The Blog

What's in Your Head..?

Approximately 450 million people worldwide have some kind of 'mental health problem' right now. And they have really, honestly tried very hard to pull their socks all the way up, and Get Over It.

After the very sad news of the death of Robin Williams last week, there was a predictable - and understandable - slew of articles and discussions about depression and mental health, and the issues around them.

And perhaps the biggest issue that came to light was how woefully badly understood and treated mental health problems still are. A situation that just cannot be considered acceptable any more.

Approximately 450 million people worldwide have some kind of 'mental health problem' right now. And they have really, honestly tried very hard to pull their socks all the way up, and Get Over It.

I'm one of them. (Actually I've had several, from an eating disorder in my teens to panic attacks in my 30s. I have Gold Membership to this club, baby, and while I'm very well and strong right now, and don't hyperventilate when I get in the Underground, I hang on to my Membership number just in case the uninvited guests come back again and trash the party. One never knows.)

You might have a mental health problem. Perhaps you don't even know it. Or the person sitting next to you might. Or your child. Or your partner.

That's the thing with mental illness; it comes in many different guises, and you don't know who has it...or when you might get it.

Most of us have jobs and children and friends; we laugh and go to the gym and look acceptably un-weird when we're in public, so as not to offend people on the bus or miss out on mortgage applications for being 'a bit abnormal' - where 'abnormal' is actually very, very normal; we floss our teeth and watch YouTube videos of cats on skateboards, and put the bins out.

Most of the time we are absolutely FINE.

But sometimes ...we're not. And when that happens - when we feel our minds are no longer quite our own - it's a very frightening feeling.

One of the biggest stumbling blocks for mental health is that we can't see it.

We humans like to SEE things. We like proof. Measurements. Graphs.
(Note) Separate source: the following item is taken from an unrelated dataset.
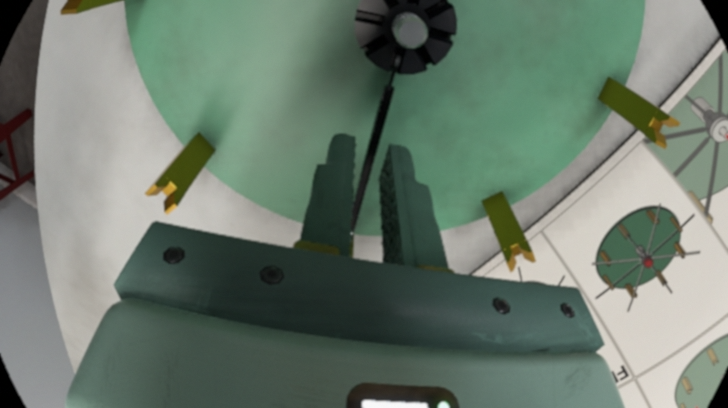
Even if we have no idea what the graph shows, or if it completely misrepresents the data, it's a GRAPH, honey, so it must be true! LOOK, there's a line, and it's going UP! That is either good, or bad, depending on what the Top Scientists say. But at least it's definitely there.

We can see a broken leg, feel a cut, and measure the size of a cancer tumour. And we know how to go about 'fixing' them. We like fixing things.

We like glue and staples and medicines. We like tangible results, and success. It makes us feel we have some control and power over something.

But we often can't 'see' anxiety, addiction or depression. Their origins are invisible; and so we not only struggle to believe they are there at all...we fear them, just in case they are. Because we have very little idea about how to make them go away. How to fix them.

What works for one person doesn't work for another. And one person's 'Very Bad' is another's 'Pretty Manageable, actually'. There doesn't seem to be any logic or pattern. It defies what we understand as 'fixable'. The staples and the medicines often don't work, when really, we feel they should.

Some people's fear and lack of empathy even extends to total denial that depression exists, and they will quite happily tell a depressive to 'snap out of it and stop being so weak'. Just as one would, of course, say to a cancer sufferer, 'Hey loser, sort it out and stop having that brain tumour, would you??'

There's a frustratingly inexplicable nature to mental health problems, which we struggle to understand.

A strange, confusing contradiction between the outward visible smiles and an inner hidden sadness. Between how logic and upbringing tells us we should feel, given our circumstances, and how we perhaps do.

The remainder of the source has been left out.